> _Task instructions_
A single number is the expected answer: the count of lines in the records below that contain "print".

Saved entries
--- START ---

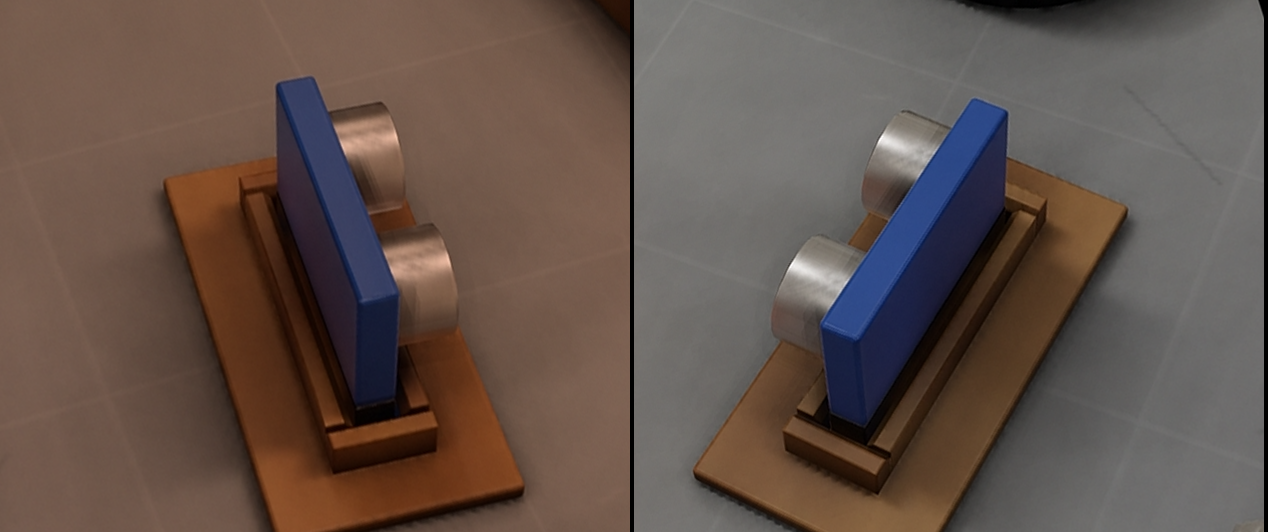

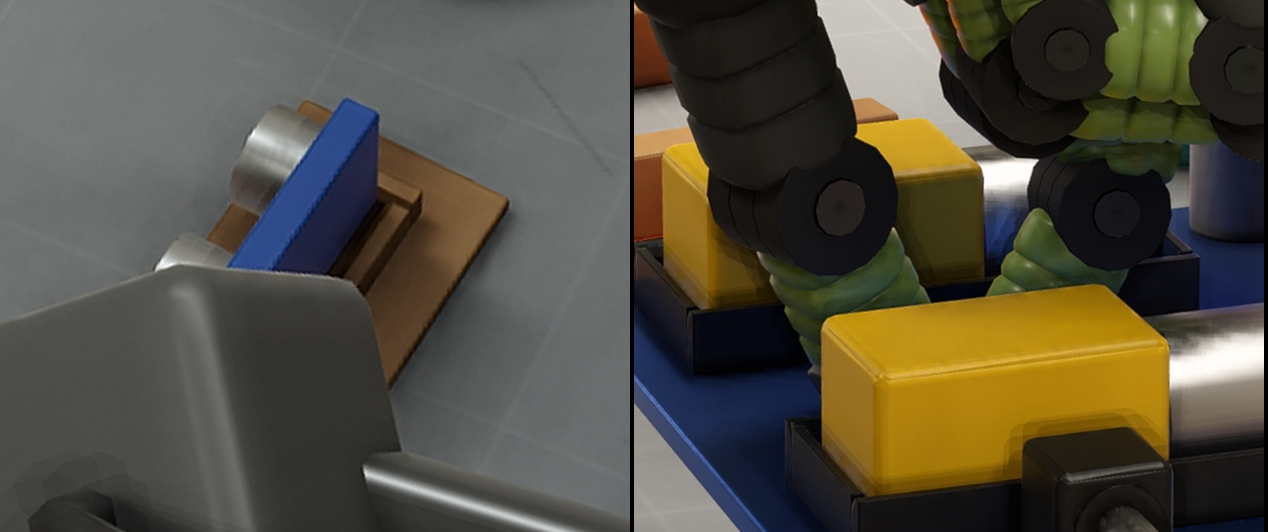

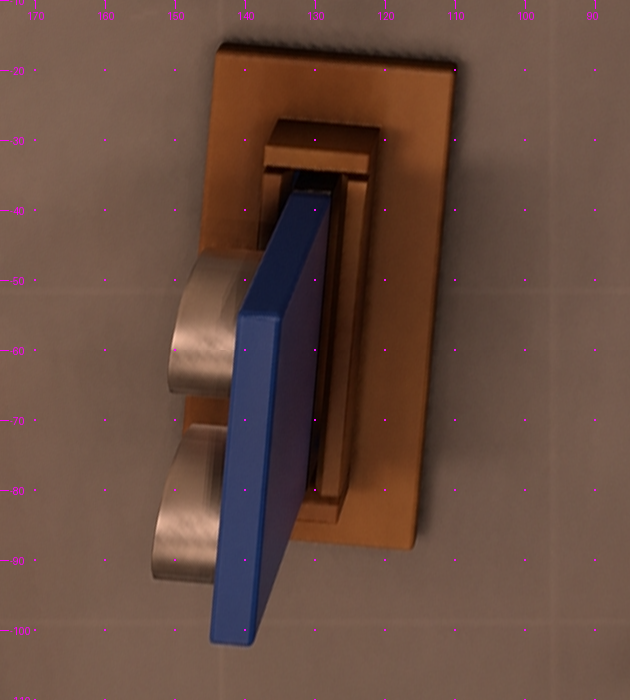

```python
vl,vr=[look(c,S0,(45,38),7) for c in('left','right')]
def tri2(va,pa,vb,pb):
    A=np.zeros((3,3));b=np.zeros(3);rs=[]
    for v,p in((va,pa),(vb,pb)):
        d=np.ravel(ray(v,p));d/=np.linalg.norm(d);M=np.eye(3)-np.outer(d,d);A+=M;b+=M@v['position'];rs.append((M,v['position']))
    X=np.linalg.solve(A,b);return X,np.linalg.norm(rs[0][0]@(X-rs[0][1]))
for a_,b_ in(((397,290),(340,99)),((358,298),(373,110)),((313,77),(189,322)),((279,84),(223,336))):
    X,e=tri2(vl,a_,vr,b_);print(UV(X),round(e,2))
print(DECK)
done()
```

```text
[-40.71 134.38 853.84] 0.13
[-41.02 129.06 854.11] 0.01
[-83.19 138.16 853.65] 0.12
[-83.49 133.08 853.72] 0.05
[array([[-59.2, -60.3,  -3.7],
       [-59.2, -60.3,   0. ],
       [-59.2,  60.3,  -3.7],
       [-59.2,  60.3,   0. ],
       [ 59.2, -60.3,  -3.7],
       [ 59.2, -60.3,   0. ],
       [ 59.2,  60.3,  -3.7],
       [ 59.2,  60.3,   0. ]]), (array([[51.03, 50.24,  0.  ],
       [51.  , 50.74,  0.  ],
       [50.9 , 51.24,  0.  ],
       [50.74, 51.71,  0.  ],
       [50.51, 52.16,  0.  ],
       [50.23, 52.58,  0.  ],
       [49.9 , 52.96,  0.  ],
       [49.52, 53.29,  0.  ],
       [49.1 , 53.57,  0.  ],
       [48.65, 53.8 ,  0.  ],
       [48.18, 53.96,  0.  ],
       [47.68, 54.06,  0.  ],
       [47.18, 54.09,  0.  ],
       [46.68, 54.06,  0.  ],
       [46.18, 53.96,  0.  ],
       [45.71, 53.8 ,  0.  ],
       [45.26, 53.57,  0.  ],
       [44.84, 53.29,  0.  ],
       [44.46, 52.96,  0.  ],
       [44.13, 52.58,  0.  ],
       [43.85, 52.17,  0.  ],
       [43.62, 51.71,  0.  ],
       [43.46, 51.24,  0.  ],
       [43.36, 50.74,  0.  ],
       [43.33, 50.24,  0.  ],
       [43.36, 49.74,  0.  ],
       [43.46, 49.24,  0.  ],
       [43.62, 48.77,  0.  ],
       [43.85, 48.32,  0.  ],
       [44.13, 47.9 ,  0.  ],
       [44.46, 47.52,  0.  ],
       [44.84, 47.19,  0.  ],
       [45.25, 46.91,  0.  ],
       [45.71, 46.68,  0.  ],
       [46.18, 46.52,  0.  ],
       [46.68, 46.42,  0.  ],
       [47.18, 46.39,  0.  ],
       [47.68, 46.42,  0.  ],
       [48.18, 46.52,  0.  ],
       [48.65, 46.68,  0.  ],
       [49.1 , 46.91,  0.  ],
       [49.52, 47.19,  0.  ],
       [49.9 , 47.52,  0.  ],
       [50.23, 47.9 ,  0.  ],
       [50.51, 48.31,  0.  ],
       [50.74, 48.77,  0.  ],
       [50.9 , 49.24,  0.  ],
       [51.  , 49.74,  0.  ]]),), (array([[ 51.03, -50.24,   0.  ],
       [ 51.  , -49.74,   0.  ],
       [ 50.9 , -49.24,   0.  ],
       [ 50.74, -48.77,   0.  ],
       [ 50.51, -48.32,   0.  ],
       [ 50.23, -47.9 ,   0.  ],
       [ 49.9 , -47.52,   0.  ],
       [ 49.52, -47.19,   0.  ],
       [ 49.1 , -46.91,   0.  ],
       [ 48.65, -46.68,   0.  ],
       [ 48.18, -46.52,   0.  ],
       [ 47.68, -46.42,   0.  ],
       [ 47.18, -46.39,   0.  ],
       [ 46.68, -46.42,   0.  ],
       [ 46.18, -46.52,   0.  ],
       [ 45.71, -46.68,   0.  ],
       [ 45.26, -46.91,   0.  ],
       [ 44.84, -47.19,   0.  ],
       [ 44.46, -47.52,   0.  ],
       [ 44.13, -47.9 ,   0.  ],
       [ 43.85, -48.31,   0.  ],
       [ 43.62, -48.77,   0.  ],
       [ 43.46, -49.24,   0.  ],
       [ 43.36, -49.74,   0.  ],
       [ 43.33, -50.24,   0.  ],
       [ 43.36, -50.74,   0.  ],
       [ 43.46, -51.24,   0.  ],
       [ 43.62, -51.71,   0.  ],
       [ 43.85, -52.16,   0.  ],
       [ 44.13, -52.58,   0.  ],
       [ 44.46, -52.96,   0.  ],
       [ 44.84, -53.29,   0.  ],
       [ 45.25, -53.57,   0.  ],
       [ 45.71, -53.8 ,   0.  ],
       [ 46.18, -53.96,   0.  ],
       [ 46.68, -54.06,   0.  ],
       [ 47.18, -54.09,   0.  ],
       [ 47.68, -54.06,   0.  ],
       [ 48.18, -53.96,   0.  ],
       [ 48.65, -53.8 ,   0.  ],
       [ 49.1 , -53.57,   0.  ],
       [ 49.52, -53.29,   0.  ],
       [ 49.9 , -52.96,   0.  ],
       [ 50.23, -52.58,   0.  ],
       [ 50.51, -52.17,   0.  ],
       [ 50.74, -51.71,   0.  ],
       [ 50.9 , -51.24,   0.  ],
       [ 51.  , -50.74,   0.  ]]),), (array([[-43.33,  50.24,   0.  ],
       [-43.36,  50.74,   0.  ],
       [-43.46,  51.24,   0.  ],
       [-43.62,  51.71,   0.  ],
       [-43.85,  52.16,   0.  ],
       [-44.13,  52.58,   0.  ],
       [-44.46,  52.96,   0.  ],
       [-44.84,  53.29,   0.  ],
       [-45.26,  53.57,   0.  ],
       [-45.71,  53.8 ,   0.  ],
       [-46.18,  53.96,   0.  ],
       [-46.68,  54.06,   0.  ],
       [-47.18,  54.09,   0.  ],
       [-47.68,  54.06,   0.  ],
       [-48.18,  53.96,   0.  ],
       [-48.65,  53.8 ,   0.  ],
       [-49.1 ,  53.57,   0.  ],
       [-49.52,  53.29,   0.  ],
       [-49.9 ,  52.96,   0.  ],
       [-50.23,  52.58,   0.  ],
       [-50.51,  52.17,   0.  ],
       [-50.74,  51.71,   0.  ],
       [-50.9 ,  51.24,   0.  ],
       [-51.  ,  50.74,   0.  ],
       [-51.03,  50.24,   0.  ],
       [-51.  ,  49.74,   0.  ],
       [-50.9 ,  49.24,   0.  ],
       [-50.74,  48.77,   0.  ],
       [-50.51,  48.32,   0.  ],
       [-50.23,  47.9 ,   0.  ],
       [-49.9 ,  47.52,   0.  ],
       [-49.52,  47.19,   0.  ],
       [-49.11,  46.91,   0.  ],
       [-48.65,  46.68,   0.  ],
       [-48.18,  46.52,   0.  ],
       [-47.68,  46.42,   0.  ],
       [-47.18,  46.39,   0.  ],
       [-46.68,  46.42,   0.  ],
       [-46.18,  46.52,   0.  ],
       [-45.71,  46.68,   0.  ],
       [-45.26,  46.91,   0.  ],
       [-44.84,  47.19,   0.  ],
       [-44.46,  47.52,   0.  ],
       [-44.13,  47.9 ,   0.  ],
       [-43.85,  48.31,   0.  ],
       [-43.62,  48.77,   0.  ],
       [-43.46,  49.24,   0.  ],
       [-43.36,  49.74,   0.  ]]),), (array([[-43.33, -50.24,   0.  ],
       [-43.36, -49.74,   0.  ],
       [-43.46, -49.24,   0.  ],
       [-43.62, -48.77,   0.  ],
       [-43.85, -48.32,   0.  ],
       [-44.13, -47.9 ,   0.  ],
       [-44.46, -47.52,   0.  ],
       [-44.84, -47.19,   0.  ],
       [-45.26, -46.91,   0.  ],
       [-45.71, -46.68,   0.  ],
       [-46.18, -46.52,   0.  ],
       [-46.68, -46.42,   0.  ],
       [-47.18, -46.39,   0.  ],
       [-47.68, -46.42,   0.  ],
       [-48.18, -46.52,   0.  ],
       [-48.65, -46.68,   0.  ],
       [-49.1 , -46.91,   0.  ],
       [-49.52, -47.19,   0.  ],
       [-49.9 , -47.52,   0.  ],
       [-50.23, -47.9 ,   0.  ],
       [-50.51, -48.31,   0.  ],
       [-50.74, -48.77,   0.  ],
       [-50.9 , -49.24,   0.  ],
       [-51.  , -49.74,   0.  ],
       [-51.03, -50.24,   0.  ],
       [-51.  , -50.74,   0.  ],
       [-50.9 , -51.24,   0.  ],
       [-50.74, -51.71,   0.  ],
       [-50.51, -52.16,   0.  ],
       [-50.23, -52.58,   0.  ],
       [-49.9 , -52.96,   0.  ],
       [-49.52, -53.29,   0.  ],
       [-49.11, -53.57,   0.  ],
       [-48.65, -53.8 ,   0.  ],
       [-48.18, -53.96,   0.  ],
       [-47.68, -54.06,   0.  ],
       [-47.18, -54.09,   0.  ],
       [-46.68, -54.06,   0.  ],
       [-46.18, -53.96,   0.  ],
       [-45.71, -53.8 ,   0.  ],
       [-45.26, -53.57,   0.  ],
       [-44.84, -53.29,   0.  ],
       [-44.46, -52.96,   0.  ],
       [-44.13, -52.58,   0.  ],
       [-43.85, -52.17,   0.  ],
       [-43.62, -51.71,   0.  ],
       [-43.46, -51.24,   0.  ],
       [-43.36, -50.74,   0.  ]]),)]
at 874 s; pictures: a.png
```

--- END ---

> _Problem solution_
2